L’unica vera difficoltà è stata il poco tempo che abbiamo avuto per riallestire il tutto: questo è uno spettacolo molto fisico e 10 anni sono passati pet tutti!
M.R.: 10 anni a sentirli tutti, non lo nego assolutamente! Il ragazzino che ero prima non c’è più. Questa differenza l’ho sentita già quando l’ho reinterpretato 4 anni fa con con Christian e Manuel, e sentivo già che c’era qualche cosa di diverso nel mio corpo, ma è normale e fisiologico, nel senso che, insomma, Adam è il più giovane, è il saltimbanco della situazione, la peste… Quindi anche da un punto di vista atletico richiede una preparazione e un’energia totalmente diverse, cose che in questo momento ci sono ancora, però, per carburare, mi ci vuole un po’ più di tempo.

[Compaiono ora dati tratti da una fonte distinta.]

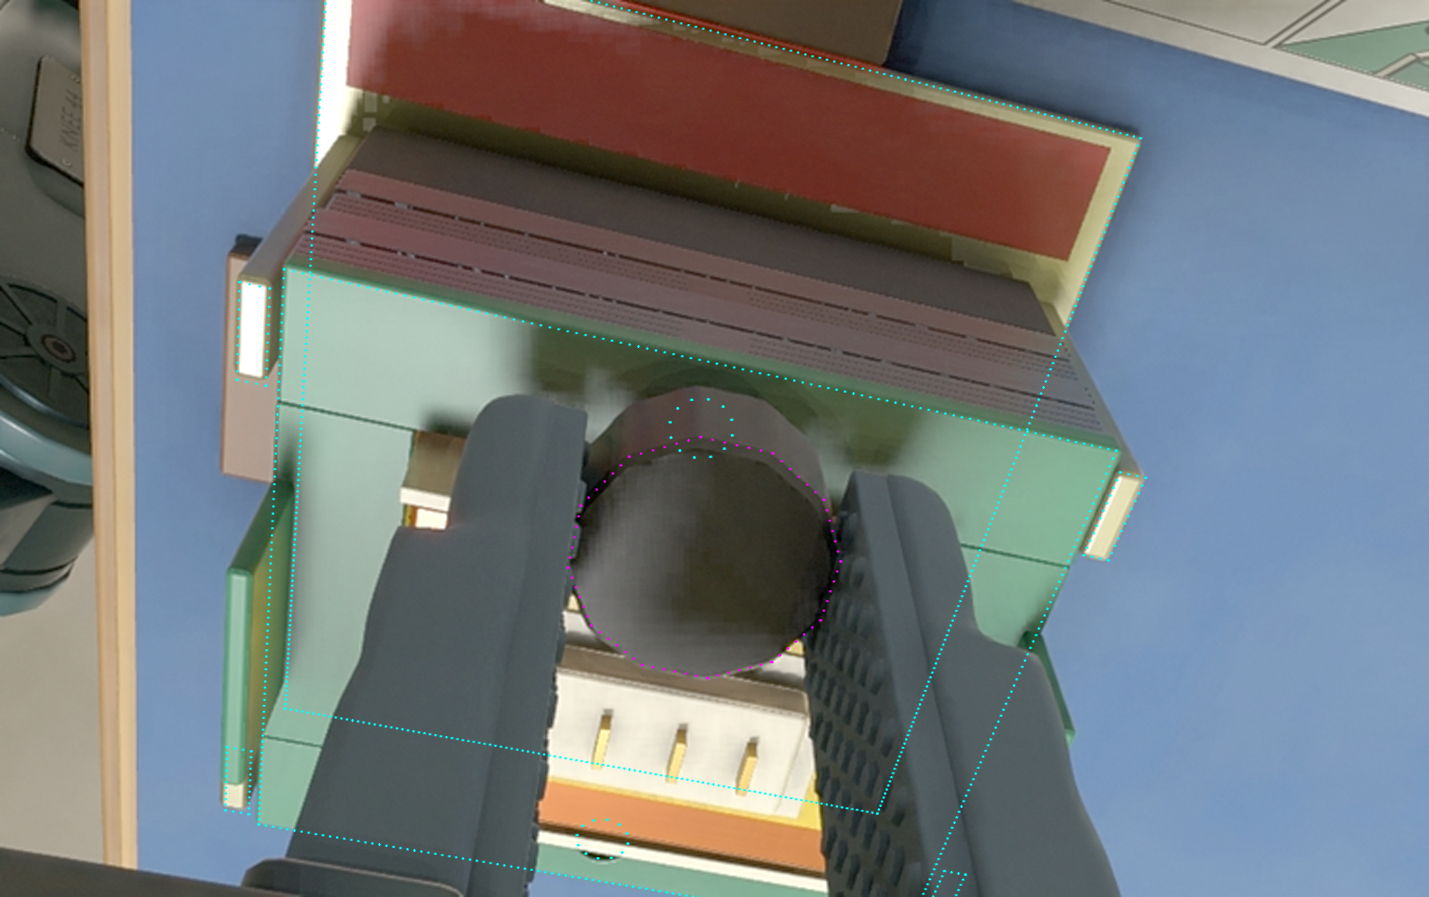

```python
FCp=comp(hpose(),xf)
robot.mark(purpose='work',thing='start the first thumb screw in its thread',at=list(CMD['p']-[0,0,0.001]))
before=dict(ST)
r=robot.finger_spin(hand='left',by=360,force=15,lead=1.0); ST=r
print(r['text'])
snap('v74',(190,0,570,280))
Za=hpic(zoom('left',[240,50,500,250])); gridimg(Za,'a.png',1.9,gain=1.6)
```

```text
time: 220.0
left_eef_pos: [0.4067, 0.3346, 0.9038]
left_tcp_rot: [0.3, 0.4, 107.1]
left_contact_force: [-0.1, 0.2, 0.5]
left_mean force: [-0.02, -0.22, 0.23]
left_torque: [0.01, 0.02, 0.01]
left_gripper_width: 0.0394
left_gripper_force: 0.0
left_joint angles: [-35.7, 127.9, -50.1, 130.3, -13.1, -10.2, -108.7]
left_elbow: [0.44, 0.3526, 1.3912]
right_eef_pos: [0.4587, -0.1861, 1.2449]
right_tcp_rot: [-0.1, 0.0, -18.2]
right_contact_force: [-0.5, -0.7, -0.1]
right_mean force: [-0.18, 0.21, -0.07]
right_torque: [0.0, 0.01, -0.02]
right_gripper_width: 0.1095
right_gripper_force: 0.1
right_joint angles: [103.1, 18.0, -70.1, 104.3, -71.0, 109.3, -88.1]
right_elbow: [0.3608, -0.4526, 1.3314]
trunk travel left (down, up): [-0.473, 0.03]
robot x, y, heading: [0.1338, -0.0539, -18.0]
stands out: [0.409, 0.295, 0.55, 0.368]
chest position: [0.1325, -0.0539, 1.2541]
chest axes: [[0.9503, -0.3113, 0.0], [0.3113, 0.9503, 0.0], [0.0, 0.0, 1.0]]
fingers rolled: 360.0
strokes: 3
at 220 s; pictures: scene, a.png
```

Per il resto è stato come riaccendere un interruttore: quando siamo entrati in sala prove è stato come averlo finito il giorno prima.

P.V.: Fra 10 anni vi piacerebbe interpretare un altro ruolo di Priscilla?
A.A.: Tolto Tick, fra 10 anni per me saranno rimasti solo Bob e Bernadette, poiché Adam posso morire già a farlo oggi! Bernadette però sì, mi piacerebbe anche adesso. È una bella prova di trasformismo estetico e interiore, quindi mi piacerebbe anche ora.
S.L.: Adesso dirò una cosa impopolare: Bernadette e io abbiamo poco in comune. Bernadette ha fatto delle scelte coraggiose nella sua vita che io non sarei mai stato capace di fare. Posso prendere esempio da Bernadette nel coraggio, nella determinazione e nella capacità di credere di avere ragione e di proseguire per la propria strada senza preoccuparsi del giudizio degli altri. Questo è l’esempio che ci dà Bernadette, il più grande. Quindi più che chiedermi che altro ruolo potrei fare tra 10 anni, mi chiedo “cosa vorrei che ci fosse oggi in me di Bernadette”.
M.R.: Magari finito il ruolo di Adam, mi aspetteranno altri ruoli. Sarebbe bello, non lo nego, il ruolo di Tick, perché secondo me è uno dei ruoli più belli di questo spettacolo. È un ruolo che, anche per età anagrafica, adesso sento molto più vicino vicino a me e non nego che forse un giorno mi piacerebbe interpretarlo, ovviamente senza voler soffiare il posto ad Antonello!

P.V. Quale sarà il futuro di Priscilla?
A.A.: Onestamente non ne ho idea, perché per quanto ne so io, Priscilla finisce qua. Daniele Lupino ha voluto fare questo evento decennale perché crede molto nelle lunghe venture, e giustamente! Ma non so dire se ci potrà essere in un futuro una tournée, perché la tournée ti fa fare piccole piazze ed è molto più complessa e costosa. Per quanto mi riguarda io mi sto divertendo tantissimo e va bene così!
S.L.: Io spero che Priscilla abbia un futuro e spero che che prosegua la sua corsa. Non so se l’avrà con me o se l’avrà con altri, ma è uno spettacolo che sicuramente piace ancora molto al pubblico. Come il Rocky potrebbe diventare un rito collettivo, esattamente come il teatro dovrebbe essere. Quella funzione ritualistica del teatro che oggi invece sembra persa. Io dico sempre che in realtà questo pullman non è altro che un periatto, 1o strumento principe della tragedia greca, quindi un oggetto teatrale per eccellenza. Io spero davvero che abbia un futuro e che continui a girare e spero che il pubblico continui a reclamarlo e a volerlo vedere perché è uno spettacolo catartico.
M.R.: Secondo me è uno spettacolo che non deve finire qui anche perché ormai è diventato un cult. E poi sono sicuro che anche il pubblico del futuro avrà bisogno dei meravigliosi colori di Priscilla!